Apo B secretion was directly measured by using primary hepatocytes from WT and KO mice. Hepatocytes of KO mice secreted a significantly less amount of ApoB than hepatocytes of WT mice. The decrease of ApoB secretion in hepatocytes of KO mice was more evident when 0.4 mM oleic acid was added to the culture medium. [Conclusion] The VLDL secretion in hepatocytes is known to be regulated mainly by posttrans-lational Venetoclax solubility dmso degradation of ApoB. The present study showed that UBXD8 plays a critical role in the regulation of VLDL secretion in mouse liver in vivo and that depletion of UBXD8 causes a decrease of VLDL secretion and steatosis.
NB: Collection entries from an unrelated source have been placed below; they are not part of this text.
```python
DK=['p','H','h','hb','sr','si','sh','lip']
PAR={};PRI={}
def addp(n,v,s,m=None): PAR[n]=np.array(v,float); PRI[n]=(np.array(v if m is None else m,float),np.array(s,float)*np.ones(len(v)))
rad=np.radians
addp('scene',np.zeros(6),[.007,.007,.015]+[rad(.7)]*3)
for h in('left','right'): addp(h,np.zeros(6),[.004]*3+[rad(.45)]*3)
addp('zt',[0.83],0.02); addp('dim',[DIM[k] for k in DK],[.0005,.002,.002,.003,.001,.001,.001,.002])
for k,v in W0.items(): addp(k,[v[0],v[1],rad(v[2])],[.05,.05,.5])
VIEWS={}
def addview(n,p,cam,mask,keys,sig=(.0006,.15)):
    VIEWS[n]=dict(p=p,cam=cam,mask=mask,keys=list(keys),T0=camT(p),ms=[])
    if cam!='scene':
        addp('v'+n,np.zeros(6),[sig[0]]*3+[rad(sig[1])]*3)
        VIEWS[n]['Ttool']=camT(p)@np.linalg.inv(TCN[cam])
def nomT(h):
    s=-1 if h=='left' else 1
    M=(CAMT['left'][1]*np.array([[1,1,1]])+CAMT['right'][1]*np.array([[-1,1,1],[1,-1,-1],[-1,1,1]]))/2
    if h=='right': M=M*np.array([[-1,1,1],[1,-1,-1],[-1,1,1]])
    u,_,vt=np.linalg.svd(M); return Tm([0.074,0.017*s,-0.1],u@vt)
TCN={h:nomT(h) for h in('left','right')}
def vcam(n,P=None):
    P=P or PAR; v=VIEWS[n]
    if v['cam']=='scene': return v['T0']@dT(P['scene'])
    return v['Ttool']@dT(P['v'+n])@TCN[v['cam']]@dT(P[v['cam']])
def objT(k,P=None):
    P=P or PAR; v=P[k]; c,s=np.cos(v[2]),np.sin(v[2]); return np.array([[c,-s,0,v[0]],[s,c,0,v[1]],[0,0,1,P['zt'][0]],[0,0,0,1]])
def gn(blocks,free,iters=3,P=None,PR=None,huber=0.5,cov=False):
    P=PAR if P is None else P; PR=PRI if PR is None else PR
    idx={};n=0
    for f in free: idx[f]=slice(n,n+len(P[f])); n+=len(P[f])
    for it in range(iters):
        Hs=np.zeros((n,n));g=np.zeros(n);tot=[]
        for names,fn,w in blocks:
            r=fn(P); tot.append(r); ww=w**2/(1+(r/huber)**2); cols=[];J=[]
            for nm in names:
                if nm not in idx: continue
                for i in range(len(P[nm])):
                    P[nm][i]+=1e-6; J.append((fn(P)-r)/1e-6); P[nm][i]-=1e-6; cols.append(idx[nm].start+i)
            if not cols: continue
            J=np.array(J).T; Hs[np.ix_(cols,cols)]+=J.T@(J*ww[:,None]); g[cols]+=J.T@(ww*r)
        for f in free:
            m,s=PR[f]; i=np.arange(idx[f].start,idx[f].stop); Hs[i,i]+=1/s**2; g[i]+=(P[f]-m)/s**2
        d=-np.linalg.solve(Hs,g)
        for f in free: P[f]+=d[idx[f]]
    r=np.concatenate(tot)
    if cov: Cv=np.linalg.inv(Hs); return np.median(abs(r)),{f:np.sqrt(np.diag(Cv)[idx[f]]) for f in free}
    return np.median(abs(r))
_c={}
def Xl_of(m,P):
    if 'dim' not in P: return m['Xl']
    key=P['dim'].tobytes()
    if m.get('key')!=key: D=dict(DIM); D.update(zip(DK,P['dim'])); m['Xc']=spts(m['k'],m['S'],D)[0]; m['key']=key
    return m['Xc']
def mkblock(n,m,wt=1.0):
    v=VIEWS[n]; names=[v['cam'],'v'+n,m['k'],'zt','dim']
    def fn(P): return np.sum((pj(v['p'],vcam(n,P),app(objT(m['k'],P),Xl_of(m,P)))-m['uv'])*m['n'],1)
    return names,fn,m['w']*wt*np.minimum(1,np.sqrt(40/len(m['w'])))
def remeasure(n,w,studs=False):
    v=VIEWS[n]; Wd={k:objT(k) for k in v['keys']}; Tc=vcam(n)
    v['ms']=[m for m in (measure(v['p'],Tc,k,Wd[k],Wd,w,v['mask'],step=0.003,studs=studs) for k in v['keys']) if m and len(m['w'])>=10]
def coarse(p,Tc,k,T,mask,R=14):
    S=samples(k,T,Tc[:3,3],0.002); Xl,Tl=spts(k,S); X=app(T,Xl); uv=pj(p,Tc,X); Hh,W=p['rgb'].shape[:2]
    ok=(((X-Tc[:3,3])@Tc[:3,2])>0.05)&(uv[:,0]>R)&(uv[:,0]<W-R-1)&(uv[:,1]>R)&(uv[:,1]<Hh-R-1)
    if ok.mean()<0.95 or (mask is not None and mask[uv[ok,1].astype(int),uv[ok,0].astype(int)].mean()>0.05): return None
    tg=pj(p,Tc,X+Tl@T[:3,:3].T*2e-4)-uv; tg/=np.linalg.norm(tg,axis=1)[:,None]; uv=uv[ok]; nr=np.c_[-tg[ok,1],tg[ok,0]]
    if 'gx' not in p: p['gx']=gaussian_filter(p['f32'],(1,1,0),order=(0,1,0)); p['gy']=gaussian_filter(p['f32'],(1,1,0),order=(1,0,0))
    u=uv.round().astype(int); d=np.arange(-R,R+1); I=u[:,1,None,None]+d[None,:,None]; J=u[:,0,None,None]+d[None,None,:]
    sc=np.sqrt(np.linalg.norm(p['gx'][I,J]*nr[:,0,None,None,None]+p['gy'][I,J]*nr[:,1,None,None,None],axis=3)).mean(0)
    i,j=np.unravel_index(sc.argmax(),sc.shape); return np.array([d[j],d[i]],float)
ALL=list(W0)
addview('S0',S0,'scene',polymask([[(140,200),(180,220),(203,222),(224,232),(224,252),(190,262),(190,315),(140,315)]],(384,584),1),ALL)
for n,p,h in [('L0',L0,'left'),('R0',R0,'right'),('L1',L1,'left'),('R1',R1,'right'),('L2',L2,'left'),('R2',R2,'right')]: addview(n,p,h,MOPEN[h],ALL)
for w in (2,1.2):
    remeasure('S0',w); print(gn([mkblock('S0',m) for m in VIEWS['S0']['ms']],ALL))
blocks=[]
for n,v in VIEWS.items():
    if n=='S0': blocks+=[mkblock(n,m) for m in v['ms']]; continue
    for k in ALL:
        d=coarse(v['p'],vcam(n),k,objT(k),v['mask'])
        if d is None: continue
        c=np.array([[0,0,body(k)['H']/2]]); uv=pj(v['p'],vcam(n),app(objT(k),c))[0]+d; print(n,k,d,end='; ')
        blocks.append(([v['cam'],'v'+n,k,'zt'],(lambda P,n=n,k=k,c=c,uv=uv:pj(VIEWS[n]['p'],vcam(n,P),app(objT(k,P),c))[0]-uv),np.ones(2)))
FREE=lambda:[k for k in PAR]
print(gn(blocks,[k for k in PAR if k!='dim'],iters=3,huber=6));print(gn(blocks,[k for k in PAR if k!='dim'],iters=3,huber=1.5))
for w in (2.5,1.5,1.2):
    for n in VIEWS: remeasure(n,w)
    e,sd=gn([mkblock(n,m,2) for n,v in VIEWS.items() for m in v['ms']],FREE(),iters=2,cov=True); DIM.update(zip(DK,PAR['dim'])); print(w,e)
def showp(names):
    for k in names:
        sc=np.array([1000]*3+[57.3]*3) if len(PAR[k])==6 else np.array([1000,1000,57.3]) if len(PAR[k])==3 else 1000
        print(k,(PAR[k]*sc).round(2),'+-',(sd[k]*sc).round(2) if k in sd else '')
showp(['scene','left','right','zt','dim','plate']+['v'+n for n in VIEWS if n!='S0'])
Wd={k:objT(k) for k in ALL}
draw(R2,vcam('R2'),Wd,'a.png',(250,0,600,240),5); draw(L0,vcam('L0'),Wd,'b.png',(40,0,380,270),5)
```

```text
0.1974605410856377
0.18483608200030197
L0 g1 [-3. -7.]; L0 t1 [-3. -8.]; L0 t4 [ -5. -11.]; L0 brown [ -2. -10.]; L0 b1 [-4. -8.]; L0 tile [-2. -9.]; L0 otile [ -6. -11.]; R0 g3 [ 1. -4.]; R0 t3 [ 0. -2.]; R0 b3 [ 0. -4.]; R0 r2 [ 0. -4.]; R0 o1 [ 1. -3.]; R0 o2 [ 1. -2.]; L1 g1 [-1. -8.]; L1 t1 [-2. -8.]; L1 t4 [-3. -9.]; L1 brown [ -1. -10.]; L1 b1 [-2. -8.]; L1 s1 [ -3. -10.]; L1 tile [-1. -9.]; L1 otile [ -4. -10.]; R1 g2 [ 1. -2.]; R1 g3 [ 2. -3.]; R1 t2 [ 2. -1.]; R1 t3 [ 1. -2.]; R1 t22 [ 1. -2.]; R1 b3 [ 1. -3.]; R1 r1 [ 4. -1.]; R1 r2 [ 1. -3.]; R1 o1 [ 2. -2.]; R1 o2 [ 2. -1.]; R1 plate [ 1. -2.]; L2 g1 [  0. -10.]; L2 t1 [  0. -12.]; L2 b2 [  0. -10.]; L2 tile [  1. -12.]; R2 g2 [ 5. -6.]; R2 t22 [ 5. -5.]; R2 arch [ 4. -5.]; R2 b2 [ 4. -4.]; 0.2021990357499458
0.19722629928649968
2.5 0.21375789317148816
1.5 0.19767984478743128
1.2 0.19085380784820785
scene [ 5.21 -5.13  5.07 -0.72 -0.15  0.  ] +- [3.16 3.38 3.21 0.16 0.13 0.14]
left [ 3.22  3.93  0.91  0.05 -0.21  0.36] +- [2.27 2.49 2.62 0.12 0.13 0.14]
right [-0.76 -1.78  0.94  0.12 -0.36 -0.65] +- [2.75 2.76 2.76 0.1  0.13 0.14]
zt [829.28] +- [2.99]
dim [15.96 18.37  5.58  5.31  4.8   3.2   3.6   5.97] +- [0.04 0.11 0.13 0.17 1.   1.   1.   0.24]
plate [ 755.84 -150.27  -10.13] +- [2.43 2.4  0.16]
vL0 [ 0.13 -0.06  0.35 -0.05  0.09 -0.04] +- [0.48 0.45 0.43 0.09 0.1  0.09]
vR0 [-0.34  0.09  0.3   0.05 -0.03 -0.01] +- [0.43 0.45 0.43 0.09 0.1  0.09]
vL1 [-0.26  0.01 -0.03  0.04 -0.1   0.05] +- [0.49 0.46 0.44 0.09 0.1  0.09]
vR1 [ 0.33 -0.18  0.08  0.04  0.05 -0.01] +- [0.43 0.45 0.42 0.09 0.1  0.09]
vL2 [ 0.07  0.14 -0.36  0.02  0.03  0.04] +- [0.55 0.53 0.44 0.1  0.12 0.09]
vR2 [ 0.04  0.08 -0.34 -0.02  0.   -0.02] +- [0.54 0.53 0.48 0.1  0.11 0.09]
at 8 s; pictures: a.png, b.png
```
Dinaciclib cell line Interestingly, UBXD8-KO mice on the high-fat diet showed

macrovesicular steatosis mainly in zone 1. This is in contrast with non-alcoholic fatty liver disease, which primarily presents steatosis in zone 3. The unique phenotype of UBXD8-KO mice warrants further studies to elucidate the mechanism behind steatosis. Disclosures: Hidemi Goto – Grant/Research Support: MSD, Roche, Bayer, Bristol-Myers, Eisai, Ajinomoto, Otsuka, Astra, Tanabe The following people have nothing to disclose: Norihiro Imai, Michitaka Suzuki, Yoji Ishizu, Teiji Kuzuya, Takashi Honda, Kazuhiko Hayashi, Masatoshi Ishi-gami, Toyoshi Fujimoto Background: see more Fatty liver is associated with ER stress and activation of the hepatic Unfolded Protein Response (UPR), including increased expression of the UPR regulator Xbp1s. Reduced hepatic expression of human XBP1s is associated with NASH compared to bland NAFLD (Gastro 2008) and feeding a high fat diet with high fructose (corn syrup equivalent) to mice has been shown to cause progressive steatohepatitis (AJP, 2011; AJP 2008). The aims of this study are to examine the role of Xbp1 in non-alcoholic fatty liver injury and fatty acid-induced cell injury. Methods: We have developed hepatocyte-specific Xbp1-deficient (Xbp1−/−) mice. A high fat western diet (AIN-76, TestDiet) and drinking

water with 55% fructose and 45% glucose (HFD/HF) (high fructose corn syrup equivalent) were fed to Xbp1−/− and Xbp1f/f control mice for 4 weeks. We performed RNA-Seq and real-time PCR on liver mRNA. We also assayed serum ALT, glucose, hepatic TG and histology. For in vitro study, we generated stable XBP1-knockdown Huh7 cells (Huh7/KD) and scramble Huh7 control cells (Huh7/SCR) and treated them with 400 palmitic acid (PA) for 24 hrs. Cell injury was measured by LDH and caspase 3/7 activity assays. Gene and protein expression was examined by real-time PCR and western blotting. Results: Xbp1−/− mice exhibited higher serum ALT levels 4 weeks after HFD/HF feeding compared to Xbp1f/f controls (70 ± 10 vs 23 ± 2 U/L, p<0.002).